I recently had the pleasure of attending the Document Strategy Forum in Boston. As you might expect, there were a lot of attendees looking for solutions to their business challenges, and of course a lot of vendors more than happy to explain how their products and solutions could help solve those challenges.

But one thing really struck me about the type of questions the attendees were asking. For the first time I can remember, I had more questions that I would define as strategic questions, instead of purely tactical. “I need it fixed” type of questions. Let me explain.

Legacy Challenges Are Front and Center

A lot of the conversation revolved around the ever-present, but increasingly important, topic of how best to manage legacy applications.
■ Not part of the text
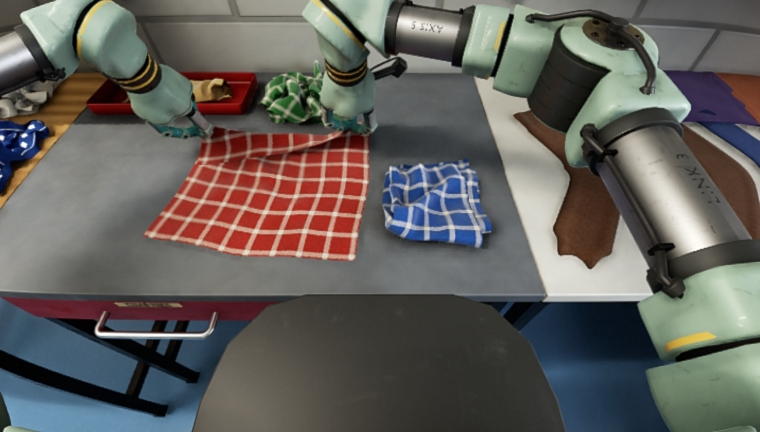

To my point, while the people I spoke to had really moved beyond the “we need to get rid of the legacy system and put something new in place that works better” type of tactical argument, and were now more focused on how they could actually get value out of the legacy systems, without necessarily having to migrate away from them - at least in the short term.

replace ECM

This shift in mindset is refreshing - and mirrors what is going on in the ECM and Content Services space. The ECM approach to legacy was to “rip and replace” - to literally move all of the content from the old system, into the new, “better” one. The problems with this approach were numerous:

  1. The new system needed to do absolutely everything that the old one did - if not, then certain users and/or processes would be impacted
  2. Data and content take time to be migrated into a new repository. We have a specific customer with 1.6 billion content items who estimated that it would take over 12 months to move those items from one system into the next one. Not ideal if you or your customers want access to that content.
  3. Killing an old system is both risky and scary. It takes a brave CIO to decide that the legacy system is not fit for purpose any more - a system that they probably selected, purchased, and implemented. It takes an even braver CIO to actually perform the migration from one core business system to another.

And so it becomes clear why many organizations still have numerous legacy applications - because the rip and replace approach is not ideal.

The Mid-Term Strategic View

The more strategic view that is taken by Content Services Platforms (CSPs) is to not require that rip and replace approach, but to actually work with the legacy systems to access, distribute, and add value to the data and content stored within the legacy systems. This approach not only removes the need for a painful migration project in order to get new functionality, but it also starts delivering benefits straight away, such as the ability to:

  • Share the data previously locked in the legacy system.
  • Extend the legacy content to mobile devices.
  • Combine the content and data with that from other systems to create synchronized and streamlined processes.

Strategic views are supposed to deliver benefit in the longer term, but ironically this strategic angle delivers benefit much faster than the tactical fix.

Horses for Courses

A further refreshing aspect from my conversations during the event included an increasing understanding that different parts of the business need to do different things - but by leveraging the same core information. Again, in the past the tactical fix was to drop another system in - but increasingly end users are realizing that building customized solutions on top of a common data and content platform is a much more scalable and sustainable approach. This becomes increasingly important and valuable when delivered in conjunction with the “connected” nature of content services. The earlier discussion about connecting legacy applications to a CSP can be extended to connect virtually any content repository, business application, or other data source to a CSP.

Content Services Platform

This modern and future-proof approach brings all of the relevant information sources together into one central information hub - that can then be viewed and interacted with from any number of different views or applications. That view could be from the CSP itself, or via a mobile app, or from a CRM tool, or a web portal. If the end user needs (and more importantly wants) to consume the information in a more personalized manner, the CSP can enable it.

This “horses for courses” mentality is key for the future of information management, or intelligent information management as many are now calling it. The ability to deliver ALL of the relevant information (i.e., a combination of content and data) to a user, in the form they want, on the device they want to use is vital. For too long, end users have had to adapt the way they work to fit in with computer systems and applications - at last that is changing, and this change has the potential to change the way in which we all create, manage, and consume information in our working lives.

So Who Needs a Strategy?

To argue that those implementing information management systems in the past lacked a strategic perspective would be overly harsh. However, it is fair to say that the tools available to them largely forced them into tactical actions to try and solve the problems posed to them by the business.

The new breed of Content Services Platforms provide an ideal technical toolset to deliver what would be considered to be intelligent information management. Many in the information management world have focused more on the technology and the tools than the actual strategy and needs of the end users. Content Services Platforms, while still being a technology toolset, actively encourage strategic thinking because the scope of what can be delivered to the organization is so much wider than that previously offered by ECM.

The ability to look at the needs of the end users within an organization and then marry those against a strategic vision for managing and leveraging information is incredibly powerful - and with an underlying Content Services Platform able to perform the behind the scenes connectivity, management, and distribution of information - the promise of intelligent information management may finally be realized.